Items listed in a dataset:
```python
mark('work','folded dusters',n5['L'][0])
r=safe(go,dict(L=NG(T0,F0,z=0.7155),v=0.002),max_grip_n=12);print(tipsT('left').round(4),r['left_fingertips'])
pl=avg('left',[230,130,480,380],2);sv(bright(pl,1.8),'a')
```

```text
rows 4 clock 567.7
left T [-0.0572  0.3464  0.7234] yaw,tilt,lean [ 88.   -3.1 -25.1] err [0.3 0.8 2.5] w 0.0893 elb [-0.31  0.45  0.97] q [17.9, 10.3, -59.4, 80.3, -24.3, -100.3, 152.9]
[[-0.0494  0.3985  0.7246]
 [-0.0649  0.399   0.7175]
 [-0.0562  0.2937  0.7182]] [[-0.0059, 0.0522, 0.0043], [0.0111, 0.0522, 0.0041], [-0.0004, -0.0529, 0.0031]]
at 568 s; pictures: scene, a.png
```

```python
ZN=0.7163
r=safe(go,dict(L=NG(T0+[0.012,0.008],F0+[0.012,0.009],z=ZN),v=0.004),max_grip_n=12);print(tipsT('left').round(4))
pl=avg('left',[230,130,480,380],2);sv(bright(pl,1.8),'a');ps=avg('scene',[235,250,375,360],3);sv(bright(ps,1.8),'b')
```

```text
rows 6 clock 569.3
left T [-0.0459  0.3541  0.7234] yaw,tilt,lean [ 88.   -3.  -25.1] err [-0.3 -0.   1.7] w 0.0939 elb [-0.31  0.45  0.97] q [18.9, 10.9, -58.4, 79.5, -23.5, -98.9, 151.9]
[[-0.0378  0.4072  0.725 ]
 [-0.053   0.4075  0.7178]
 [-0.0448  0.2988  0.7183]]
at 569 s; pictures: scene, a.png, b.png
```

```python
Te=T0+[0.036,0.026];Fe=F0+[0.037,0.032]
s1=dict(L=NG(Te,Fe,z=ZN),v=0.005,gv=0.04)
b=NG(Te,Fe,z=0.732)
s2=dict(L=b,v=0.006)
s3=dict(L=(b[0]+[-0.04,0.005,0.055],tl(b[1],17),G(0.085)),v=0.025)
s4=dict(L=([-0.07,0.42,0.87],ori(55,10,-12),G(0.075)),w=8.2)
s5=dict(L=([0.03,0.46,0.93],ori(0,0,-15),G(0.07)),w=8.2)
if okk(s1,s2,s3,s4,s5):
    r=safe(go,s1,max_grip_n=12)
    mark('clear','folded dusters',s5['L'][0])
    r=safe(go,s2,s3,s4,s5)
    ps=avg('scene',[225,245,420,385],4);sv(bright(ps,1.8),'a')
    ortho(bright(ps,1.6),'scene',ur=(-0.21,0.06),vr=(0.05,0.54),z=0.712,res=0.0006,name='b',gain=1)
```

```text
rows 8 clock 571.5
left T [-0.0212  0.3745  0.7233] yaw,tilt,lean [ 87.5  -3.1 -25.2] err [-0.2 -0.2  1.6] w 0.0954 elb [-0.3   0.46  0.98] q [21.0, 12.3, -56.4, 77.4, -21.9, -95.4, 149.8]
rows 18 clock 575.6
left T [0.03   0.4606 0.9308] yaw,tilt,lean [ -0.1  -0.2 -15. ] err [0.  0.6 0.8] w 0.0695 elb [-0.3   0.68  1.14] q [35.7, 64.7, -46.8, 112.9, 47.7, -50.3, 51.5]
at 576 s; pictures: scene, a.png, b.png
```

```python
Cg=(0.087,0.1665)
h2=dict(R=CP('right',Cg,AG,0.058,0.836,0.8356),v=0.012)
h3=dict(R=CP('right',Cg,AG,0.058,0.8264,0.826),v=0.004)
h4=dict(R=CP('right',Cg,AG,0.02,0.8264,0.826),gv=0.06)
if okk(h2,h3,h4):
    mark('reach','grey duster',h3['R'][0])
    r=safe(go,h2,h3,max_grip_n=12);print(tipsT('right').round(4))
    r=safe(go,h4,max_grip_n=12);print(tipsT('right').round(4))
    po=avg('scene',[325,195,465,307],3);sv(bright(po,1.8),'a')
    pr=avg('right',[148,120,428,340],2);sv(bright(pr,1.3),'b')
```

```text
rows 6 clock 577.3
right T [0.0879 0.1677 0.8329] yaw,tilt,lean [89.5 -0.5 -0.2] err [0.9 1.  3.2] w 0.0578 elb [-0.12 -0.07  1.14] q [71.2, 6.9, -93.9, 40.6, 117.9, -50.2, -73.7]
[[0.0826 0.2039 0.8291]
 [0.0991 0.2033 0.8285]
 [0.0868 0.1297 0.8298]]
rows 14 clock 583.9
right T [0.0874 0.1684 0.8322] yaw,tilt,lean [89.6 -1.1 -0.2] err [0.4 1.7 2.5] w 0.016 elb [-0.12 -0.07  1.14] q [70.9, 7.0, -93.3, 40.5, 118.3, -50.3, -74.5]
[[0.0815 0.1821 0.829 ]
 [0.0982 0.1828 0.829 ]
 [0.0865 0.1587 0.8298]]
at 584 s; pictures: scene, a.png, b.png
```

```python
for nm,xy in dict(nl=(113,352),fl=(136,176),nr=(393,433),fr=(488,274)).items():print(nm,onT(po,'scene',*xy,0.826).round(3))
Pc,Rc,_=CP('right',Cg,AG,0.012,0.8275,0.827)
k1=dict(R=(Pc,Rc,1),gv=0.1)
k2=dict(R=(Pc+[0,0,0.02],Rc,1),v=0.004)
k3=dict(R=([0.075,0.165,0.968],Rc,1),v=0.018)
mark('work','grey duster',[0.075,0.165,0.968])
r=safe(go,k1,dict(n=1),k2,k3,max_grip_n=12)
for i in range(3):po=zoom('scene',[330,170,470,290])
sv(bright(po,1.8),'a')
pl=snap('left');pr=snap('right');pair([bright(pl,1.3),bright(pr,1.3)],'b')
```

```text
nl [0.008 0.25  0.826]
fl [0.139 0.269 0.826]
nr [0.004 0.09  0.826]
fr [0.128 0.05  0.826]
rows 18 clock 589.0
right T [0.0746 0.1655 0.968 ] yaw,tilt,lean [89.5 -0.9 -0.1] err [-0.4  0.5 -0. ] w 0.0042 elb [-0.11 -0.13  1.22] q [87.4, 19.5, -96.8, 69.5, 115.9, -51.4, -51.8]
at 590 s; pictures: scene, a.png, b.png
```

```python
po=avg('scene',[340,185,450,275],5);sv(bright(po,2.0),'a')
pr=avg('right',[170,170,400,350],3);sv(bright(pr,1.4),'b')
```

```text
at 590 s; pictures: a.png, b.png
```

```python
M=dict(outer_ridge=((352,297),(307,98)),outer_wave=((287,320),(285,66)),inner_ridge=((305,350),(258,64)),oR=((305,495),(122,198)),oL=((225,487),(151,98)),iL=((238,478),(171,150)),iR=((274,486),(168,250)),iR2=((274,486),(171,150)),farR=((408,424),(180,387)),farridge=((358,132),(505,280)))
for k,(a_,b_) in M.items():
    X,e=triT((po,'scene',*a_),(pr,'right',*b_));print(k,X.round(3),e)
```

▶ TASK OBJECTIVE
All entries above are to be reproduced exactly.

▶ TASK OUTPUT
```python
mark('work','folded dusters',n5['L'][0])
r=safe(go,dict(L=NG(T0,F0,z=0.7155),v=0.002),max_grip_n=12);print(tipsT('left').round(4),r['left_fingertips'])
pl=avg('left',[230,130,480,380],2);sv(bright(pl,1.8),'a')
```

```text
rows 4 clock 567.7
left T [-0.0572  0.3464  0.7234] yaw,tilt,lean [ 88.   -3.1 -25.1] err [0.3 0.8 2.5] w 0.0893 elb [-0.31  0.45  0.97] q [17.9, 10.3, -59.4, 80.3, -24.3, -100.3, 152.9]
[[-0.0494  0.3985  0.7246]
 [-0.0649  0.399   0.7175]
 [-0.0562  0.2937  0.7182]] [[-0.0059, 0.0522, 0.0043], [0.0111, 0.0522, 0.0041], [-0.0004, -0.0529, 0.0031]]
at 568 s; pictures: scene, a.png
```

```python
ZN=0.7163
r=safe(go,dict(L=NG(T0+[0.012,0.008],F0+[0.012,0.009],z=ZN),v=0.004),max_grip_n=12);print(tipsT('left').round(4))
pl=avg('left',[230,130,480,380],2);sv(bright(pl,1.8),'a');ps=avg('scene',[235,250,375,360],3);sv(bright(ps,1.8),'b')
```

```text
rows 6 clock 569.3
left T [-0.0459  0.3541  0.7234] yaw,tilt,lean [ 88.   -3.  -25.1] err [-0.3 -0.   1.7] w 0.0939 elb [-0.31  0.45  0.97] q [18.9, 10.9, -58.4, 79.5, -23.5, -98.9, 151.9]
[[-0.0378  0.4072  0.725 ]
 [-0.053   0.4075  0.7178]
 [-0.0448  0.2988  0.7183]]
at 569 s; pictures: scene, a.png, b.png
```

```python
Te=T0+[0.036,0.026];Fe=F0+[0.037,0.032]
s1=dict(L=NG(Te,Fe,z=ZN),v=0.005,gv=0.04)
b=NG(Te,Fe,z=0.732)
s2=dict(L=b,v=0.006)
s3=dict(L=(b[0]+[-0.04,0.005,0.055],tl(b[1],17),G(0.085)),v=0.025)
s4=dict(L=([-0.07,0.42,0.87],ori(55,10,-12),G(0.075)),w=8.2)
s5=dict(L=([0.03,0.46,0.93],ori(0,0,-15),G(0.07)),w=8.2)
if okk(s1,s2,s3,s4,s5):
    r=safe(go,s1,max_grip_n=12)
    mark('clear','folded dusters',s5['L'][0])
    r=safe(go,s2,s3,s4,s5)
    ps=avg('scene',[225,245,420,385],4);sv(bright(ps,1.8),'a')
    ortho(bright(ps,1.6),'scene',ur=(-0.21,0.06),vr=(0.05,0.54),z=0.712,res=0.0006,name='b',gain=1)
```

```text
rows 8 clock 571.5
left T [-0.0212  0.3745  0.7233] yaw,tilt,lean [ 87.5  -3.1 -25.2] err [-0.2 -0.2  1.6] w 0.0954 elb [-0.3   0.46  0.98] q [21.0, 12.3, -56.4, 77.4, -21.9, -95.4, 149.8]
rows 18 clock 575.6
left T [0.03   0.4606 0.9308] yaw,tilt,lean [ -0.1  -0.2 -15. ] err [0.  0.6 0.8] w 0.0695 elb [-0.3   0.68  1.14] q [35.7, 64.7, -46.8, 112.9, 47.7, -50.3, 51.5]
at 576 s; pictures: scene, a.png, b.png
```

```python
Cg=(0.087,0.1665)
h2=dict(R=CP('right',Cg,AG,0.058,0.836,0.8356),v=0.012)
h3=dict(R=CP('right',Cg,AG,0.058,0.8264,0.826),v=0.004)
h4=dict(R=CP('right',Cg,AG,0.02,0.8264,0.826),gv=0.06)
if okk(h2,h3,h4):
    mark('reach','grey duster',h3['R'][0])
    r=safe(go,h2,h3,max_grip_n=12);print(tipsT('right').round(4))
    r=safe(go,h4,max_grip_n=12);print(tipsT('right').round(4))
    po=avg('scene',[325,195,465,307],3);sv(bright(po,1.8),'a')
    pr=avg('right',[148,120,428,340],2);sv(bright(pr,1.3),'b')
```

```text
rows 6 clock 577.3
right T [0.0879 0.1677 0.8329] yaw,tilt,lean [89.5 -0.5 -0.2] err [0.9 1.  3.2] w 0.0578 elb [-0.12 -0.07  1.14] q [71.2, 6.9, -93.9, 40.6, 117.9, -50.2, -73.7]
[[0.0826 0.2039 0.8291]
 [0.0991 0.2033 0.8285]
 [0.0868 0.1297 0.8298]]
rows 14 clock 583.9
right T [0.0874 0.1684 0.8322] yaw,tilt,lean [89.6 -1.1 -0.2] err [0.4 1.7 2.5] w 0.016 elb [-0.12 -0.07  1.14] q [70.9, 7.0, -93.3, 40.5, 118.3, -50.3, -74.5]
[[0.0815 0.1821 0.829 ]
 [0.0982 0.1828 0.829 ]
 [0.0865 0.1587 0.8298]]
at 584 s; pictures: scene, a.png, b.png
```

```python
for nm,xy in dict(nl=(113,352),fl=(136,176),nr=(393,433),fr=(488,274)).items():print(nm,onT(po,'scene',*xy,0.826).round(3))
Pc,Rc,_=CP('right',Cg,AG,0.012,0.8275,0.827)
k1=dict(R=(Pc,Rc,1),gv=0.1)
k2=dict(R=(Pc+[0,0,0.02],Rc,1),v=0.004)
k3=dict(R=([0.075,0.165,0.968],Rc,1),v=0.018)
mark('work','grey duster',[0.075,0.165,0.968])
r=safe(go,k1,dict(n=1),k2,k3,max_grip_n=12)
for i in range(3):po=zoom('scene',[330,170,470,290])
sv(bright(po,1.8),'a')
pl=snap('left');pr=snap('right');pair([bright(pl,1.3),bright(pr,1.3)],'b')
```

```text
nl [0.008 0.25  0.826]
fl [0.139 0.269 0.826]
nr [0.004 0.09  0.826]
fr [0.128 0.05  0.826]
rows 18 clock 589.0
right T [0.0746 0.1655 0.968 ] yaw,tilt,lean [89.5 -0.9 -0.1] err [-0.4  0.5 -0. ] w 0.0042 elb [-0.11 -0.13  1.22] q [87.4, 19.5, -96.8, 69.5, 115.9, -51.4, -51.8]
at 590 s; pictures: scene, a.png, b.png
```

```python
po=avg('scene',[340,185,450,275],5);sv(bright(po,2.0),'a')
pr=avg('right',[170,170,400,350],3);sv(bright(pr,1.4),'b')
```

```text
at 590 s; pictures: a.png, b.png
```

```python
M=dict(outer_ridge=((352,297),(307,98)),outer_wave=((287,320),(285,66)),inner_ridge=((305,350),(258,64)),oR=((305,495),(122,198)),oL=((225,487),(151,98)),iL=((238,478),(171,150)),iR=((274,486),(168,250)),iR2=((274,486),(171,150)),farR=((408,424),(180,387)),farridge=((358,132),(505,280)))
for k,(a_,b_) in M.items():
    X,e=triT((po,'scene',*a_),(pr,'right',*b_));print(k,X.round(3),e)
```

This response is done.